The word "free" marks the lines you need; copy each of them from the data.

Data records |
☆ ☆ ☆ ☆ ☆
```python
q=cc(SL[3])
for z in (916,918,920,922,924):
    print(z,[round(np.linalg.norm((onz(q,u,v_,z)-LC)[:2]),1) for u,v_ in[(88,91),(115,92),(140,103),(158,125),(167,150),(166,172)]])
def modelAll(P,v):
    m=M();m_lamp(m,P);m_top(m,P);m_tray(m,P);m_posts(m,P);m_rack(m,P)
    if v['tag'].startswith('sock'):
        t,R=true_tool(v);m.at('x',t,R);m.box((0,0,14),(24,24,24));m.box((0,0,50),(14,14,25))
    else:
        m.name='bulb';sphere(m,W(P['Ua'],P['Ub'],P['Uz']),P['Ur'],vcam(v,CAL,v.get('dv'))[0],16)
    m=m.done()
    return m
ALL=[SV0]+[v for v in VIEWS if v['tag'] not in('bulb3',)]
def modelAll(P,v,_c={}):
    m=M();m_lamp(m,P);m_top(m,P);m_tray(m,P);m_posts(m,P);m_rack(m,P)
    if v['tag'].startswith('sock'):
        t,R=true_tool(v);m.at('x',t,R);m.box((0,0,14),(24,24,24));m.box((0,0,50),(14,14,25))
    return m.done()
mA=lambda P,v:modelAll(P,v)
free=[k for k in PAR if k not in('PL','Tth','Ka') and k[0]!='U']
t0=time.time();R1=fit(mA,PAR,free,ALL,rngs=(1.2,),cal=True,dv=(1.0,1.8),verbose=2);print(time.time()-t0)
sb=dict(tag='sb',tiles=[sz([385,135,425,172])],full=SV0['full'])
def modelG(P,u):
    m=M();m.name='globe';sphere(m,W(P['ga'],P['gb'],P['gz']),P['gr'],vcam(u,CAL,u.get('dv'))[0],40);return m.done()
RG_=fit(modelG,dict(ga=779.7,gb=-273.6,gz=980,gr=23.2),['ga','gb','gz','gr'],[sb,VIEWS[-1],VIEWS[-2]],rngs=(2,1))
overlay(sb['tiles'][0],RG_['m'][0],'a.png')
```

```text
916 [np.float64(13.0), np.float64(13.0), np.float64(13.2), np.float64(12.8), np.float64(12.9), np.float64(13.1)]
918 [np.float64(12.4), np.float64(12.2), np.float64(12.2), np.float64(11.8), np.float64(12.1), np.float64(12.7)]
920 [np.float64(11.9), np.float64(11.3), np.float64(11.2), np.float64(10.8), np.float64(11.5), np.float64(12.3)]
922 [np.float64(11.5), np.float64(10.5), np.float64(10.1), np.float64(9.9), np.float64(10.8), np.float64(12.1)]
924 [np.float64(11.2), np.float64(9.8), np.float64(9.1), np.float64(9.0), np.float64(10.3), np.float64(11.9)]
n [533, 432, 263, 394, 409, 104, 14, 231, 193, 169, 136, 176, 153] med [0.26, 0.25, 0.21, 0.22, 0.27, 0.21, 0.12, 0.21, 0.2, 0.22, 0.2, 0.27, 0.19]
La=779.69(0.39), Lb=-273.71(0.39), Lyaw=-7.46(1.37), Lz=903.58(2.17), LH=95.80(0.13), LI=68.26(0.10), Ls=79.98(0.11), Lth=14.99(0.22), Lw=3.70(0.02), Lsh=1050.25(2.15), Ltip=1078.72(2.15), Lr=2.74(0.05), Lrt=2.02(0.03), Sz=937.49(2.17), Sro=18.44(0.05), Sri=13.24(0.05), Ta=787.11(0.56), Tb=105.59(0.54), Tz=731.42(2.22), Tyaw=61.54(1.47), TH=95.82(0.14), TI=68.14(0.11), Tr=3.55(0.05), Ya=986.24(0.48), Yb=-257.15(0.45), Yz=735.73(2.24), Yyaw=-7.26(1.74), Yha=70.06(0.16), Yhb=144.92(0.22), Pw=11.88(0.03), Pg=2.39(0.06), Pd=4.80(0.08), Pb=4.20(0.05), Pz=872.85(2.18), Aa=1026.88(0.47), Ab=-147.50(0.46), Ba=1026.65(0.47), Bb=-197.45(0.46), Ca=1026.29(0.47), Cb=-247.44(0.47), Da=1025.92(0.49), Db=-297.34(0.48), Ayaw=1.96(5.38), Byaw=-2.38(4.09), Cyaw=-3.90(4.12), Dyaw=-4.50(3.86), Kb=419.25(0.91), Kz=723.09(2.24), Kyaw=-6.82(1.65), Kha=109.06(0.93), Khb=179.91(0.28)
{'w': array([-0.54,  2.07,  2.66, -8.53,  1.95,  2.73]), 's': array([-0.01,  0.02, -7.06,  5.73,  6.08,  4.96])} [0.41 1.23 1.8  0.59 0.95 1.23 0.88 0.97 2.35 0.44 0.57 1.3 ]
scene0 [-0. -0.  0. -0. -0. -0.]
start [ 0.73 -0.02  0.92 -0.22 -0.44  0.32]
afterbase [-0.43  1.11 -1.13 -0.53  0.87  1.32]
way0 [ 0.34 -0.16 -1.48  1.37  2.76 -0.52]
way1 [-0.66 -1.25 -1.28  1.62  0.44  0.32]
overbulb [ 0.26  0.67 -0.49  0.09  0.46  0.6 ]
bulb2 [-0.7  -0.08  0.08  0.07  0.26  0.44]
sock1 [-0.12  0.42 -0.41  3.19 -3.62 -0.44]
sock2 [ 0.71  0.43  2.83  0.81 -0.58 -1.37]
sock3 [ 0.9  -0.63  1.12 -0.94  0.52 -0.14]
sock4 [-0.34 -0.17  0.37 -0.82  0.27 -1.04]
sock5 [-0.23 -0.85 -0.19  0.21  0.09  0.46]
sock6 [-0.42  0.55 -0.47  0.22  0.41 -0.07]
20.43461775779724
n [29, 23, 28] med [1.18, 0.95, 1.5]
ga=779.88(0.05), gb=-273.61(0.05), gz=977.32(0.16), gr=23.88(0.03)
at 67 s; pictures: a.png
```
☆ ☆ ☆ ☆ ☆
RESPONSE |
free=[k for k in PAR if k not in('PL','Tth','Ka') and k[0]!='U']
t0=time.time();R1=fit(mA,PAR,free,ALL,rngs=(1.2,),cal=True,dv=(1.0,1.8),verbose=2);print(time.time()-t0)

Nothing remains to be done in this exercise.